Greater lunacy: Georgia legislator denies writing or sending creationism support letter

February 15, 2007

First they deny science, then all of reality, then they deny that they denied. Or something like that.

Georgia State Rep. Ben Bridges denies having written or sent the memorandum that was circulated in his name to Texas state legislators earlier this week. The Atlanta Constitution provides the incredible details in this morning’s edition:

“I did not put it out nor did I know it was going out,” Bridges said. “I’m not defending it or taking up for it.”

The memo directs supporters to call Marshall Hall, president of the Fair Education Foundation Inc., a Cornelia, Ga.-based organization that seeks to show evolution is a myth.

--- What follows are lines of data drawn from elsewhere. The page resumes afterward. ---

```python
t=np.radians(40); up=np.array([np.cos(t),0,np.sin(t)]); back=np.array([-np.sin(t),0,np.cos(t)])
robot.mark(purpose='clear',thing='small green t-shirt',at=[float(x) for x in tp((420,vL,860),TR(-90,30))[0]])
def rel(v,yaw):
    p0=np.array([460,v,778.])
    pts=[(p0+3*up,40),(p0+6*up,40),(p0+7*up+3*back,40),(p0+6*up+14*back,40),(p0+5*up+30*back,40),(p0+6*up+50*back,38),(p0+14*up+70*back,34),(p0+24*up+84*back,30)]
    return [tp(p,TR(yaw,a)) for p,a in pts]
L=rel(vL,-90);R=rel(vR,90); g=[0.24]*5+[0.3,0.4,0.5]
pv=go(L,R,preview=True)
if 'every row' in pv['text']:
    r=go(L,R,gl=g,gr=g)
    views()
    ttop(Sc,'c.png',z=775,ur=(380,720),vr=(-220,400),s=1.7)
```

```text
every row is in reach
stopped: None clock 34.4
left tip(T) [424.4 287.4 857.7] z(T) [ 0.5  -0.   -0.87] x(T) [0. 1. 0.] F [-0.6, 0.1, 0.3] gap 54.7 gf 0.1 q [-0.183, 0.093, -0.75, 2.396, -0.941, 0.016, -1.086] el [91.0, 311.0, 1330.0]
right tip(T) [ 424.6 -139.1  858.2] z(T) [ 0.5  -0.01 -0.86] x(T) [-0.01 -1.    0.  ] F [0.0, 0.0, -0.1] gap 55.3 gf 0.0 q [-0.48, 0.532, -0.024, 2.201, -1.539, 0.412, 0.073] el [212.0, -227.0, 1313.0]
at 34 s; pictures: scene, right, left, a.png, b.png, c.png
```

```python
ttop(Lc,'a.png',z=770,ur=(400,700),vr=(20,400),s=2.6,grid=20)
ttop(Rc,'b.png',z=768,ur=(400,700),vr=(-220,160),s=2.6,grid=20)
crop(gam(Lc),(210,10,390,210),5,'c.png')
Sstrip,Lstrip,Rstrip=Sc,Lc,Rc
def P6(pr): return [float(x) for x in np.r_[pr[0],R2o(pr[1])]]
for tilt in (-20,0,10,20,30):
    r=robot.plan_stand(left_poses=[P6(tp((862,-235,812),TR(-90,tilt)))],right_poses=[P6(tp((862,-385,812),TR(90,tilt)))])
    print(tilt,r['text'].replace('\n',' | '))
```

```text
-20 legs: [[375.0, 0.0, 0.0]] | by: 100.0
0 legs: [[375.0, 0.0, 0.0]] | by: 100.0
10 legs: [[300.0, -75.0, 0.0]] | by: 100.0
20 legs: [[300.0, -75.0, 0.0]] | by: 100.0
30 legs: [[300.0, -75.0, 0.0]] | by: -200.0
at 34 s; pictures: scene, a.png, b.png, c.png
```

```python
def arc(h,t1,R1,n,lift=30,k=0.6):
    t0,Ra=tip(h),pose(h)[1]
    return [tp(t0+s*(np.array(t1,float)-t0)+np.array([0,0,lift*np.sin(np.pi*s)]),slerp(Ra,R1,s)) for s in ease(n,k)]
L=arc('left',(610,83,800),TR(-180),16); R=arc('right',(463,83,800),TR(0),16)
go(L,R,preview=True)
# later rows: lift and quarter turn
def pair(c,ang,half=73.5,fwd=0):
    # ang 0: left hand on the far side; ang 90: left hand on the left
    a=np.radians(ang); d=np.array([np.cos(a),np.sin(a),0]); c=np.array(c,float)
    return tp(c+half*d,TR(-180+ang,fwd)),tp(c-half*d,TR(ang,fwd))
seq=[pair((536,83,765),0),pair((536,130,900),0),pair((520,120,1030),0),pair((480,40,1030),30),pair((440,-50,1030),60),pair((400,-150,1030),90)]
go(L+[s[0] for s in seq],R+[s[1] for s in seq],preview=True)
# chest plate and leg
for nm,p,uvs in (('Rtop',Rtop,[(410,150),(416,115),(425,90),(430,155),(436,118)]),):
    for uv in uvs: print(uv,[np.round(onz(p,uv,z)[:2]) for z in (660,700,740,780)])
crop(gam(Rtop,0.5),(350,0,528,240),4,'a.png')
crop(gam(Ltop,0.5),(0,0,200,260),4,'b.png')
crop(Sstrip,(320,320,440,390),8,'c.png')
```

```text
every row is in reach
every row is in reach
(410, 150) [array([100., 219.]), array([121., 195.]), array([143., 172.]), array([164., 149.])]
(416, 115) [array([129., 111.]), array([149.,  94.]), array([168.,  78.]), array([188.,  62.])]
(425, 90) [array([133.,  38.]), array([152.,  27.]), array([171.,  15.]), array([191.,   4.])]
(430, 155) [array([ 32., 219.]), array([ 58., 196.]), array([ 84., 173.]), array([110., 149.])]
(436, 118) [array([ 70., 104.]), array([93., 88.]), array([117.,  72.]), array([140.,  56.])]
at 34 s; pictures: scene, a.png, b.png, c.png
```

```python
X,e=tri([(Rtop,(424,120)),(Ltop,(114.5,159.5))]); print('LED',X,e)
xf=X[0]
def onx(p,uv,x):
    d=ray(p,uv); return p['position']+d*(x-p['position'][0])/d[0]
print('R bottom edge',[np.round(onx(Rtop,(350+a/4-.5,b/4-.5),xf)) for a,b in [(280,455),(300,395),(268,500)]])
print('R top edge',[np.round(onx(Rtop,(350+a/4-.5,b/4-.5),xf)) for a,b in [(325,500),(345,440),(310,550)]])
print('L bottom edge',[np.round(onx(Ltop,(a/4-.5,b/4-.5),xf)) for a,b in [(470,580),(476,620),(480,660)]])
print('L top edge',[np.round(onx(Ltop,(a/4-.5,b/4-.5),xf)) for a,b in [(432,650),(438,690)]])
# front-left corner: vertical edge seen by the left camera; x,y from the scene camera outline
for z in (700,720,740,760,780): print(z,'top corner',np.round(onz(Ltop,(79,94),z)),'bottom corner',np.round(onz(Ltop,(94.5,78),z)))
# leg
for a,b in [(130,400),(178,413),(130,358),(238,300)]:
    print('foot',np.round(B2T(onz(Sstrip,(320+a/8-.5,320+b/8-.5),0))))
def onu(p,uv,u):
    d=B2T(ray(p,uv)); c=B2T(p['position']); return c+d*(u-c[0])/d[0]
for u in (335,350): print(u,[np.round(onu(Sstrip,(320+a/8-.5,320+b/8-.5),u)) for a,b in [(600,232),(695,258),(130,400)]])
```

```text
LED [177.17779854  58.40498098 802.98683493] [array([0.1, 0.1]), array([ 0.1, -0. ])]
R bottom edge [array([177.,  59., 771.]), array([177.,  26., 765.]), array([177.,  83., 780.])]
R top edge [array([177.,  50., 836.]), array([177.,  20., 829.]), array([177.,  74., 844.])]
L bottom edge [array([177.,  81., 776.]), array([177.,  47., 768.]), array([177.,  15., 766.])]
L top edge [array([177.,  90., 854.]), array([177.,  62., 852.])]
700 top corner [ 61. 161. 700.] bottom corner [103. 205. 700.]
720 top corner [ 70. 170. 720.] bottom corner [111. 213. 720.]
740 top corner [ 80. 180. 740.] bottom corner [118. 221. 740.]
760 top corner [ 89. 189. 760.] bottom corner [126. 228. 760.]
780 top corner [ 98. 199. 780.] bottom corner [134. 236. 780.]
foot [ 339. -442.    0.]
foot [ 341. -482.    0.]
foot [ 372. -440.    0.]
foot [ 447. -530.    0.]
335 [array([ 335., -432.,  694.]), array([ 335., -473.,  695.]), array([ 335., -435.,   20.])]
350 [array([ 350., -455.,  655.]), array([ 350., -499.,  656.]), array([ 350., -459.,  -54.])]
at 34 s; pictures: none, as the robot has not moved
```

Hall said he showed Bridges the text of the memo and got his permission to distribute it.

“I gave him a copy of it months ago,” said Hall, a retired high school teacher. “I had already written this up as an idea to present to him so he could see what it was and what we were thinking.”

Hall said his wife Bonnie has served as Bridges’ campaign manager since 1996.

Bridges acknowledged that he talked to Hall about filing legislation this year that would end the teaching of evolution in Georgia’s public schools. Bridges said the views in the memo belong to Hall, though Bridges said he doesn’t necessarily disagree with them.

It’s getting so creationists no only can’t do science straight, can’t do religion straight — they can’t even tell whoppers straight. Read the rest of this entry »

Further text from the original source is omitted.